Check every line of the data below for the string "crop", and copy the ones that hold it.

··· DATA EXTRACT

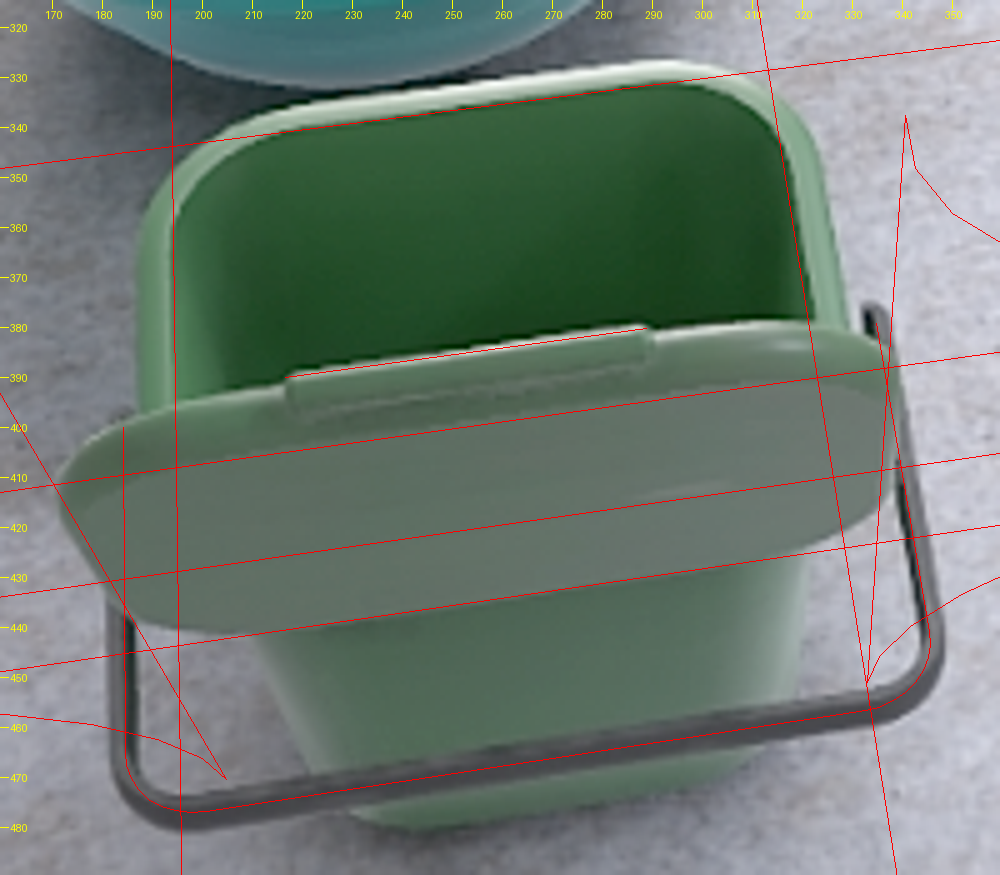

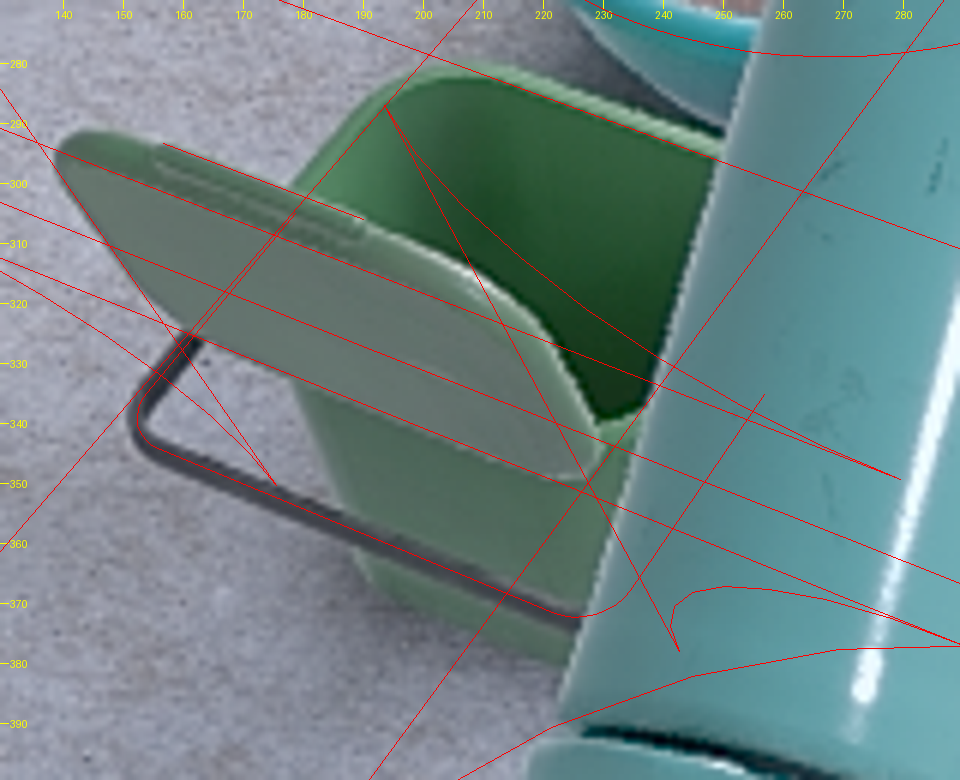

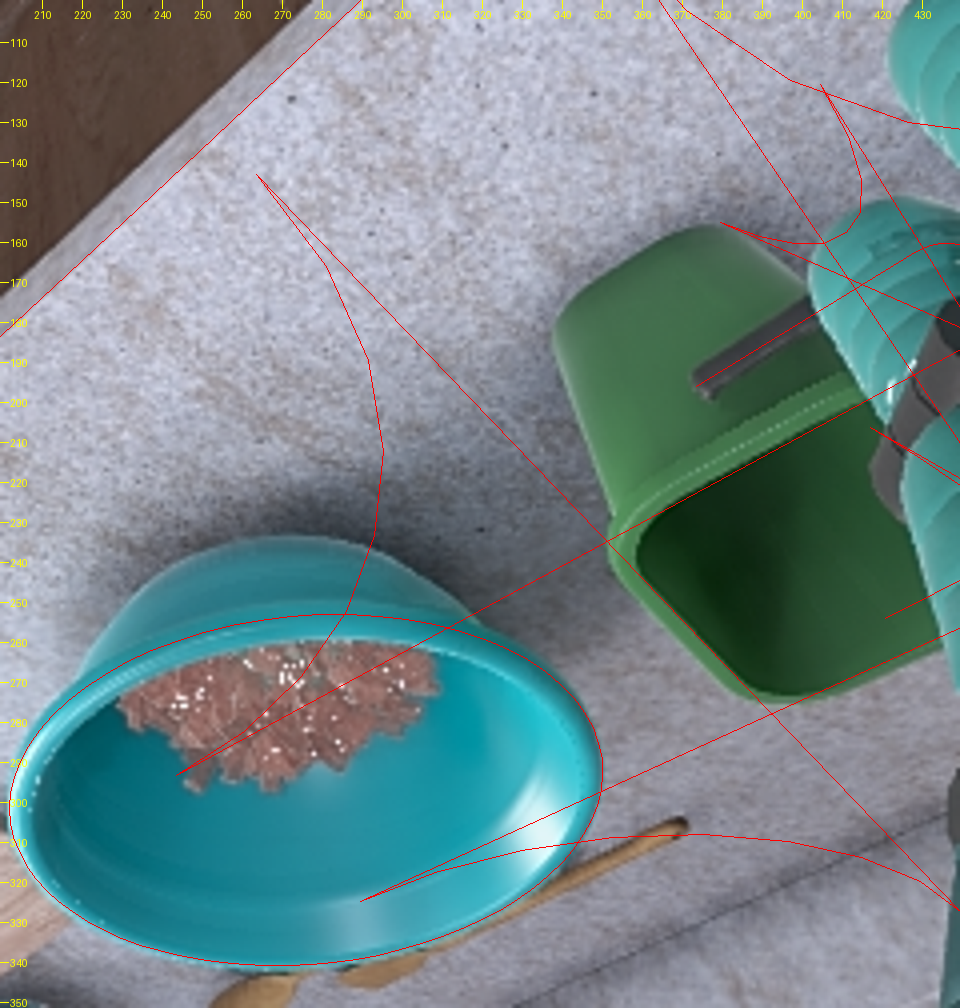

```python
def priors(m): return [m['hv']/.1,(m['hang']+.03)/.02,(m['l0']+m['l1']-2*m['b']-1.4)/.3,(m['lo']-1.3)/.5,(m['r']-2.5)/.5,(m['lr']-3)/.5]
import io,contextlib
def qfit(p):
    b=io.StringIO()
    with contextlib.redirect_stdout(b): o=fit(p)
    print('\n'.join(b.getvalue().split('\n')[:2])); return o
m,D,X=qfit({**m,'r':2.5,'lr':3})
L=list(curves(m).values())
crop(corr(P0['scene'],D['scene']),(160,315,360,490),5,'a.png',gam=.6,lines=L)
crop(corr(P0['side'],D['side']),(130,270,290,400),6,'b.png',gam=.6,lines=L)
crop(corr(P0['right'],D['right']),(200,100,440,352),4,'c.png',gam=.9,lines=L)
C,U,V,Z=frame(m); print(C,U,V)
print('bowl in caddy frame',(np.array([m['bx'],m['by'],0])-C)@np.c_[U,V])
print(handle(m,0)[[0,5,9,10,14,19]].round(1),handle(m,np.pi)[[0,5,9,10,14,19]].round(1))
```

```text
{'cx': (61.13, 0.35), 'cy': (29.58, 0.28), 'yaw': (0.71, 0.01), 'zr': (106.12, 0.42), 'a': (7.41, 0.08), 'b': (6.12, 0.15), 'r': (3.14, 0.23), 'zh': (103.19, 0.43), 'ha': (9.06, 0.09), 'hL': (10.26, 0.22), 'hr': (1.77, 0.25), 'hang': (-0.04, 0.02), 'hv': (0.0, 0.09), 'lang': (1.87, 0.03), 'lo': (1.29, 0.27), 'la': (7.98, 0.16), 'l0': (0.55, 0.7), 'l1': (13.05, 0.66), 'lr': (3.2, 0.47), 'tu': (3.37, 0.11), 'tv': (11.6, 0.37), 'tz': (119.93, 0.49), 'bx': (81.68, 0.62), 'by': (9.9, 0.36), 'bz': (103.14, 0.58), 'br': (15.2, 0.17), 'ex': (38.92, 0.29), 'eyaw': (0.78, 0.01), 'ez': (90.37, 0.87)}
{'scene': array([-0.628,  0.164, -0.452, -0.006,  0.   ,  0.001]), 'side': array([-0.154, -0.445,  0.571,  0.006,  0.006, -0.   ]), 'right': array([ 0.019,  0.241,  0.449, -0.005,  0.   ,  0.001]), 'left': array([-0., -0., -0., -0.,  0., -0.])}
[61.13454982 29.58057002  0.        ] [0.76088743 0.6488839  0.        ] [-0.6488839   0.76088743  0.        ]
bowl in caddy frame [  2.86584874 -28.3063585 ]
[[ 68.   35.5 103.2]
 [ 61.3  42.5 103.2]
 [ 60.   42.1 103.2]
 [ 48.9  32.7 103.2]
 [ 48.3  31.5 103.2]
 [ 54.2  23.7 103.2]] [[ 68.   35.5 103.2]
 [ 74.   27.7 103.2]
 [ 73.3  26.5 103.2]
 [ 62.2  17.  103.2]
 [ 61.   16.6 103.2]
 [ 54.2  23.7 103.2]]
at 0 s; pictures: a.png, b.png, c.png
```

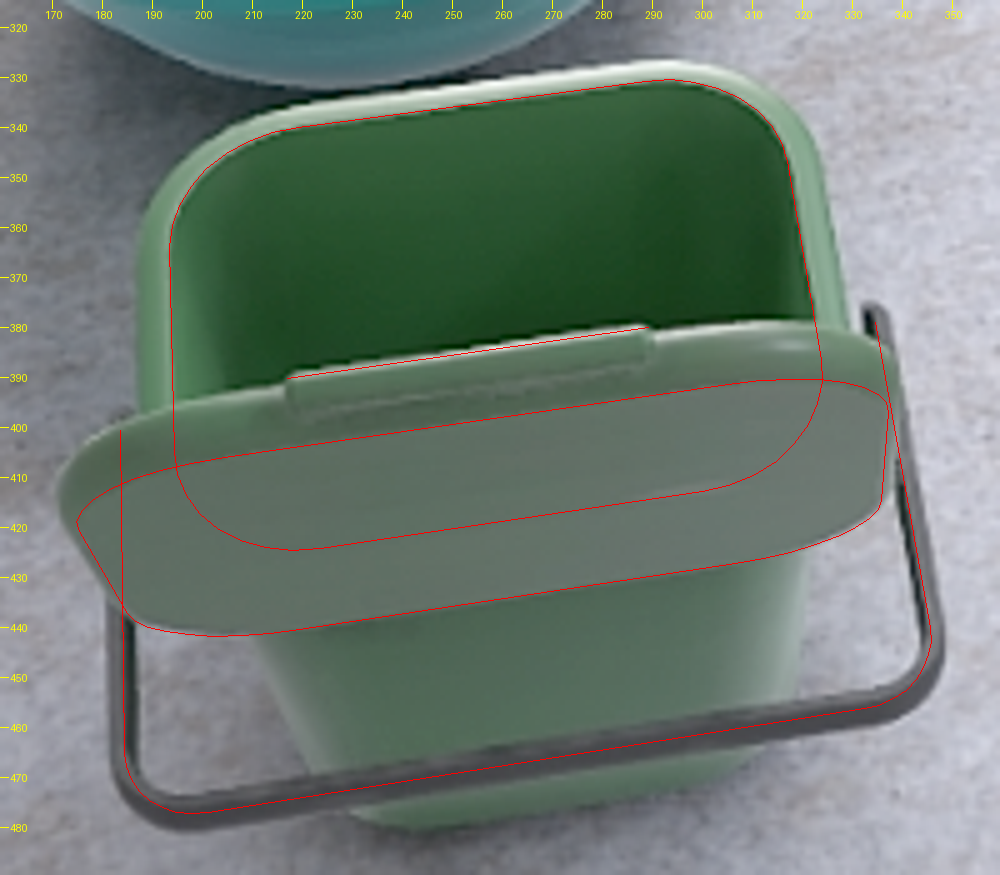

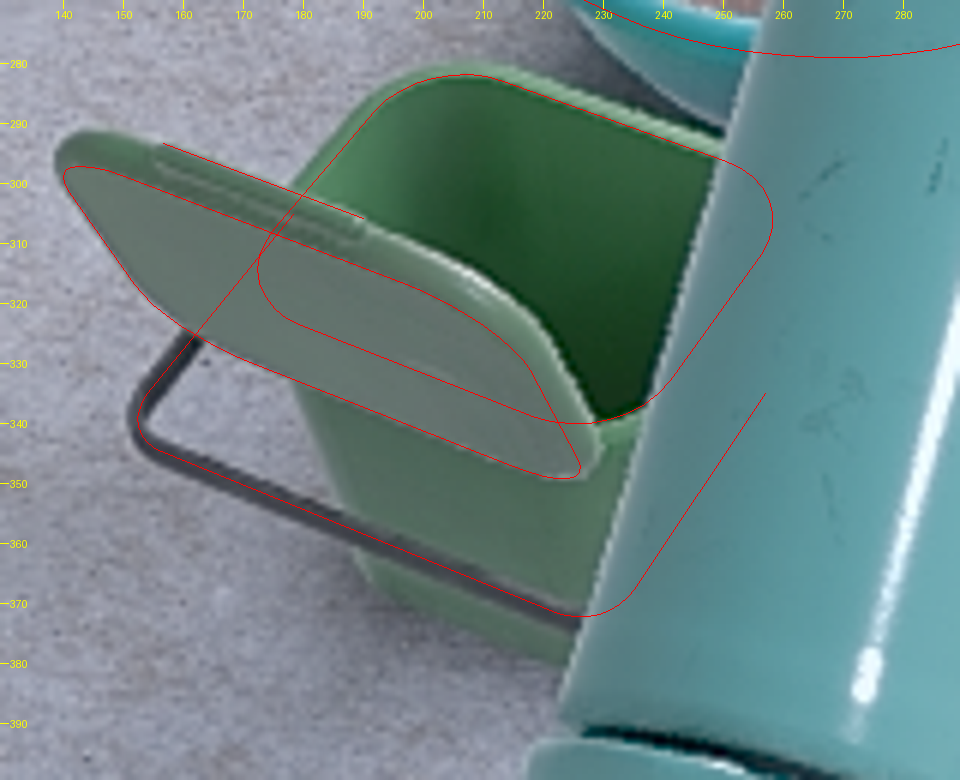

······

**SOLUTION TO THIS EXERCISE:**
crop(corr(P0['scene'],D['scene']),(160,315,360,490),5,'a.png',gam=.6,lines=L)
crop(corr(P0['side'],D['side']),(130,270,290,400),6,'b.png',gam=.6,lines=L)
crop(corr(P0['right'],D['right']),(200,100,440,352),4,'c.png',gam=.9,lines=L)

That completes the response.